Muchos de estos recorridos en Bruselas combinan el chocolate y el café con una caminata histórica. Aprenderás cómo el chocolate belga alcanzó fama mundial mientras saboreas cafés artesanales en callejones escondidos y cafés de estilo art nouveau. Si te apetece seguir explorando, Bruselas es una excelente base para visitar otras joyas europeas como Amberes y Brujas en tren.
También hay vuelos rápidos a grandes ciudades alemanas como Berlín y Múnich, destinos franceses como París y Niza, y ciudades españolas como Barcelona y Málaga — perfectas para extender tu ruta del chocolate hasta la Costa del Sol. Consulta B&B HOTELS para encontrar alojamiento.
Talleres prácticos de chocolate
Degustar es solo la mitad del viaje. En ciudades como Bruselas y Brujas, los talleres prácticos ofrecen una inmersión más profunda. En Planète Chocolat, puedes elaborar tus propias pralinas desde cero con la ayuda de expertos. La experiencia, con un toque de museo, contextualiza el proceso — desde los bosques amazónicos hasta las cocinas belgas.
En Brujas, Choco-Story sigue este enfoque con exposiciones interactivas y demostraciones en vivo. Los visitantes aprenden a atemperar chocolate, reconocer aromas y catar como profesionales. Ya seas aficionado o simplemente curioso, estas experiencias convierten el placer en aprendizaje.
Café de especialidad más allá de la capital
La escena del café artesanal en Bélgica va mucho más allá de Bruselas. En Gante y Amberes, las cafeterías independientes rivalizan con las mejores de Europa. OR Coffee, en Gante, funciona tanto como tostadora como centro de formación, y ofrece catas y talleres para quienes la visitan. En Amberes, Caffenation ha ganado un estatus de culto gracias a sus métodos de tueste innovadores y su espacio vibrante.
Estas ciudades suelen albergar mercados los sábados donde tostadores locales presentan sus mezclas. Tómate un flat white, siéntate junto al canal y disfruta de una mañana lenta al estilo belga. Cada vez más guías locales ofrecen recorridos de café de especialidad en grupos pequeños, pensados para introducirte tanto en la bebida como en la comunidad que la rodea.
Rutas del chocolate en Flandes y Valonia
Para quienes quieren explorar aún más, las rutas de degustación de chocolate están en auge. En Valonia, la ciudad de Namur ofrece paseos guiados centrados en el chocolate, con paradas en cinco o seis tiendas independientes en solo unas horas. Cada parada incluye una degustación, y la mayoría concluyen con una combinación de café o té.
Brujas, conocida como la ciudad de cuento de hadas de Bélgica, cuenta con decenas de pequeños chocolateros a poca distancia de su centro histórico.

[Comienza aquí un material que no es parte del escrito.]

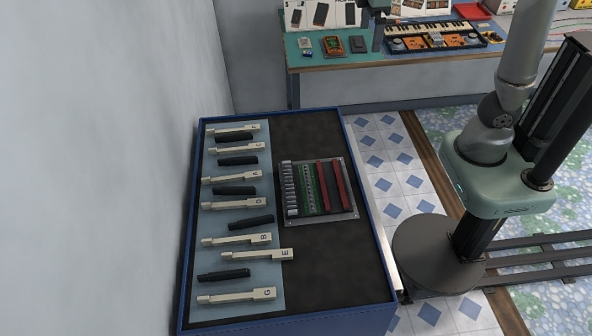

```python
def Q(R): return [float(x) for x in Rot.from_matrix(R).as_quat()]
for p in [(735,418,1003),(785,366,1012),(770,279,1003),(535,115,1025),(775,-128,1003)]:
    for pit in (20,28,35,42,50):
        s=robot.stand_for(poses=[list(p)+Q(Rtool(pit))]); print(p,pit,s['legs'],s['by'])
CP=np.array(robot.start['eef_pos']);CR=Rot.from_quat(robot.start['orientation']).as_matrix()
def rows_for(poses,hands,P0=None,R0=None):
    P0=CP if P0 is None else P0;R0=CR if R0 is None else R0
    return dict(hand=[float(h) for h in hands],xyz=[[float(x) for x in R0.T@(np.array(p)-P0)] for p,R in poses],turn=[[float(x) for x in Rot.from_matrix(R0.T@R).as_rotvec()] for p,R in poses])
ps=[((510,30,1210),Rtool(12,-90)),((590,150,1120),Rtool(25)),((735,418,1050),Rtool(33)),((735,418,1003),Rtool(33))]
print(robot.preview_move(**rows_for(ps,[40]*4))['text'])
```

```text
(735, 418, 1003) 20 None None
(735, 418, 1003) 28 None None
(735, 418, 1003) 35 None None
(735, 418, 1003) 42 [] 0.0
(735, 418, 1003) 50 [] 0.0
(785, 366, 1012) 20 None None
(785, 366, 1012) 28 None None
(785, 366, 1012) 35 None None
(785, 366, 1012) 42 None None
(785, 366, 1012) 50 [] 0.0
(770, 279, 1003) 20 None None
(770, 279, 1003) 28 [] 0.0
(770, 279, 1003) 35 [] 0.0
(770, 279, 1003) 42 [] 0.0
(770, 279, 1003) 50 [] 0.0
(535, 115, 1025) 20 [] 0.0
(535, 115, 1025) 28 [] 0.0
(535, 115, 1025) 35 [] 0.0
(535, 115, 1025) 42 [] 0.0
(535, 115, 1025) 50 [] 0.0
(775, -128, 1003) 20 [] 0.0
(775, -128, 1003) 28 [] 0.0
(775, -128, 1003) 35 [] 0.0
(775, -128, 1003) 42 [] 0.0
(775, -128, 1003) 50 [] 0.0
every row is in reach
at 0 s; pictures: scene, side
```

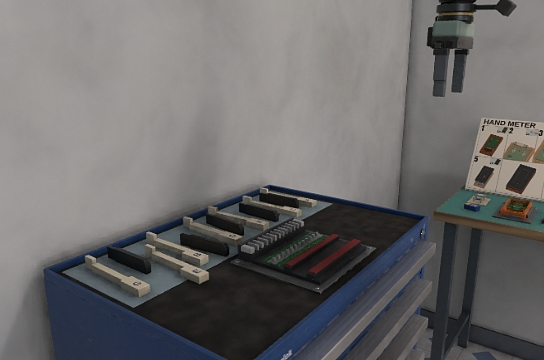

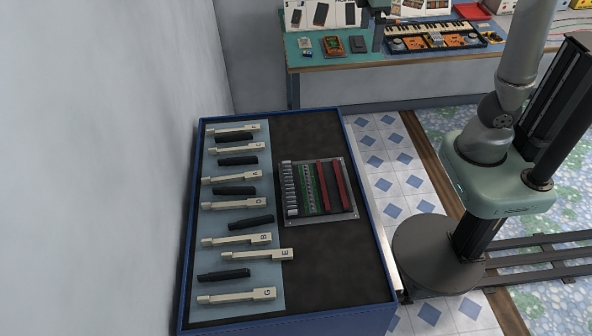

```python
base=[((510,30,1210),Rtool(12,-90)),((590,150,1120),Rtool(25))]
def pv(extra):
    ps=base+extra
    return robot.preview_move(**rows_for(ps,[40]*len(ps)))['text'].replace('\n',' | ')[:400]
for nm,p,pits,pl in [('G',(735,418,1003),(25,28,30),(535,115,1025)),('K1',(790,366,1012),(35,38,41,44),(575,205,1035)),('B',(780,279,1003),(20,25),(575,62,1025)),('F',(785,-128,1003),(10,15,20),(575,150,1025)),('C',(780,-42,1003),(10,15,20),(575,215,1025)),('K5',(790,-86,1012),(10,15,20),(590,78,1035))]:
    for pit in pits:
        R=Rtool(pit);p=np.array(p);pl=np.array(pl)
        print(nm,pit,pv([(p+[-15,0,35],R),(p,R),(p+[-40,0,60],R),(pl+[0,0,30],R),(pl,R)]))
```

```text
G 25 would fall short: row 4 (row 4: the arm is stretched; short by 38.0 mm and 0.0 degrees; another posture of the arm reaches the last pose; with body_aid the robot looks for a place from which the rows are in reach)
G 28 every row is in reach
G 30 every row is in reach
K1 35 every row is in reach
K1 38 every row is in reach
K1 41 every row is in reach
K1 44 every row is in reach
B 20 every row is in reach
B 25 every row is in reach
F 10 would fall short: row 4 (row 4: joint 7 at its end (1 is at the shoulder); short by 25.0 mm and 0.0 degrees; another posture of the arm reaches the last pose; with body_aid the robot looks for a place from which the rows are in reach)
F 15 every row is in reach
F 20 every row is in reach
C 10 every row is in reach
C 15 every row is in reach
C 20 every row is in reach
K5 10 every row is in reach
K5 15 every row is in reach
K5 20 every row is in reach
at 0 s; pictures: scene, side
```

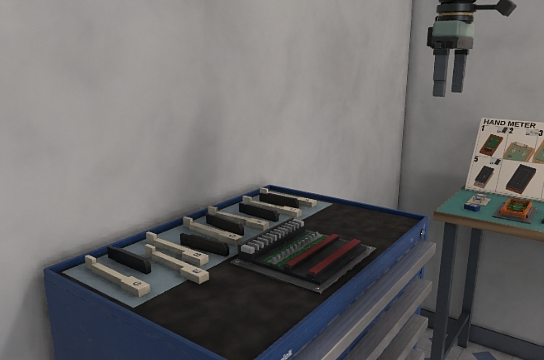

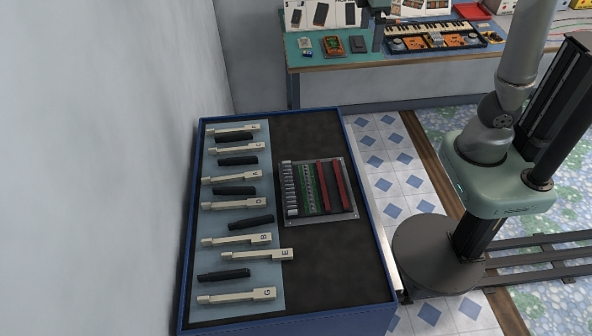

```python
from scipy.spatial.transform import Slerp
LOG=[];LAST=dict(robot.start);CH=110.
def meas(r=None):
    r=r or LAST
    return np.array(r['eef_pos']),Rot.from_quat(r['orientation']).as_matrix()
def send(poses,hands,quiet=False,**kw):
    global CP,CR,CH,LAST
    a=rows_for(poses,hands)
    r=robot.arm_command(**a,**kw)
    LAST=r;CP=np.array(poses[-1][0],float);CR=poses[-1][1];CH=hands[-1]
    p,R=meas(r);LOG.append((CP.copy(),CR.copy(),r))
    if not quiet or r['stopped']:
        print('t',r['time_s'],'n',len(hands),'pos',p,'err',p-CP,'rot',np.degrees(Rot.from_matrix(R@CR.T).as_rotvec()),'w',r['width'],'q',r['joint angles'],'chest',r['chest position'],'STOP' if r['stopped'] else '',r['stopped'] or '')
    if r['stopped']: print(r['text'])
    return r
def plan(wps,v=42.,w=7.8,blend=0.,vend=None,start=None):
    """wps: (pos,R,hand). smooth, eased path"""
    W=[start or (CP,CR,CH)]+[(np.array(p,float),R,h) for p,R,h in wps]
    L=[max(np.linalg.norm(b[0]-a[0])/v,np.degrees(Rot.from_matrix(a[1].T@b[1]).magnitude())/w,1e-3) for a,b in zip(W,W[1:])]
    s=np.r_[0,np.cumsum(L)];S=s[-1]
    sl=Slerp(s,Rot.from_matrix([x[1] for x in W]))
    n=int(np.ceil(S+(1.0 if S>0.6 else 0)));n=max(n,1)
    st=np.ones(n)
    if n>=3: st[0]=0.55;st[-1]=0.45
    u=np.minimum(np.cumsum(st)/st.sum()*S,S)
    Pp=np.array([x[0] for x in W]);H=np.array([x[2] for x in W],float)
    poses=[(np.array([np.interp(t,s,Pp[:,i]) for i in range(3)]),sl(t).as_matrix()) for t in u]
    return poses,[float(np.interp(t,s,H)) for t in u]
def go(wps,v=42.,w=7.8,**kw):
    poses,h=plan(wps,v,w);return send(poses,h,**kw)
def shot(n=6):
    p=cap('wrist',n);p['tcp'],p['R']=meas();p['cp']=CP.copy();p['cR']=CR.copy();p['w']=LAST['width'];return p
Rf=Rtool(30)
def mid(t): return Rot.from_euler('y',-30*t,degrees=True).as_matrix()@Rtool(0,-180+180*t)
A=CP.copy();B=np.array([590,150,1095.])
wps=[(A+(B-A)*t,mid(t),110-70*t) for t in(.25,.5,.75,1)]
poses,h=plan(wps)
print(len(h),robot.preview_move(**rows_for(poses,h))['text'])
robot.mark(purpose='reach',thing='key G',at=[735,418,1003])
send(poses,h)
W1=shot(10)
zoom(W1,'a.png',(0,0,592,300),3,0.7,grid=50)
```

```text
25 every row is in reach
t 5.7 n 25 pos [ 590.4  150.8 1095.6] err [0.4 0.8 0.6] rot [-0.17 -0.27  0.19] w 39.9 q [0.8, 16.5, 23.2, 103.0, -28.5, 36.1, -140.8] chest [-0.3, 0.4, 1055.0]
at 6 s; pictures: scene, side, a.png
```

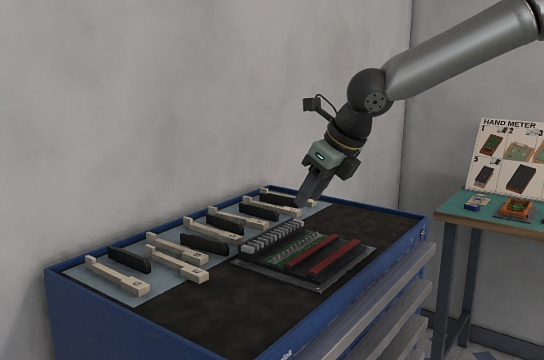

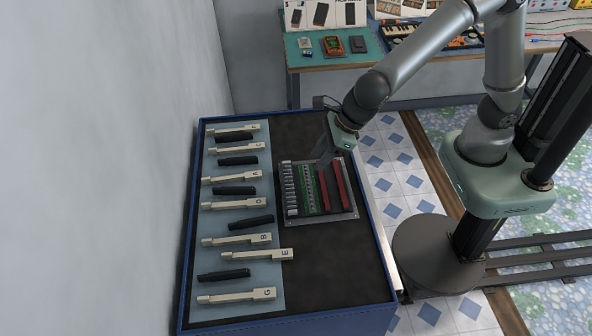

Aquí encontrarás sabores más experimentales — ganache de wasabi, sal marina ahumada, infusiones de azafrán — creados por maestros que ven el chocolate como una forma de arte.
Planea tu maridaje perfecto
Un recorrido típico de café y chocolate en Bélgica dura entre dos y cinco horas. El precio suele rondar los 40–60 €, dependiendo de la calidad y la duración. Muchos proveedores ofrecen itinerarios personalizados o grupos privados. Ya viajes en solitario o en pareja, es una forma memorable de adentrarte en la cultura belga.
¿El mejor momento para reservar? Los fines de semana se llenan rápido, especialmente en primavera y otoño, así que conviene planificar con antelación. Hay recorridos disponibles en inglés y, en muchos casos, puedes añadir experiencias opcionales como maridajes con cerveza o paradas de pastelería.
El último sorbo
Bélgica ofrece un viaje sensorial lleno de matices. Al descubrir su café artesanal y su chocolate de fama mundial, los viajeros acceden a una versión más rica y auténtica del país. Ya sea en la animada Bruselas o en la tranquila Brujas, cada bocado y cada sorbo quedan grabados en la memoria.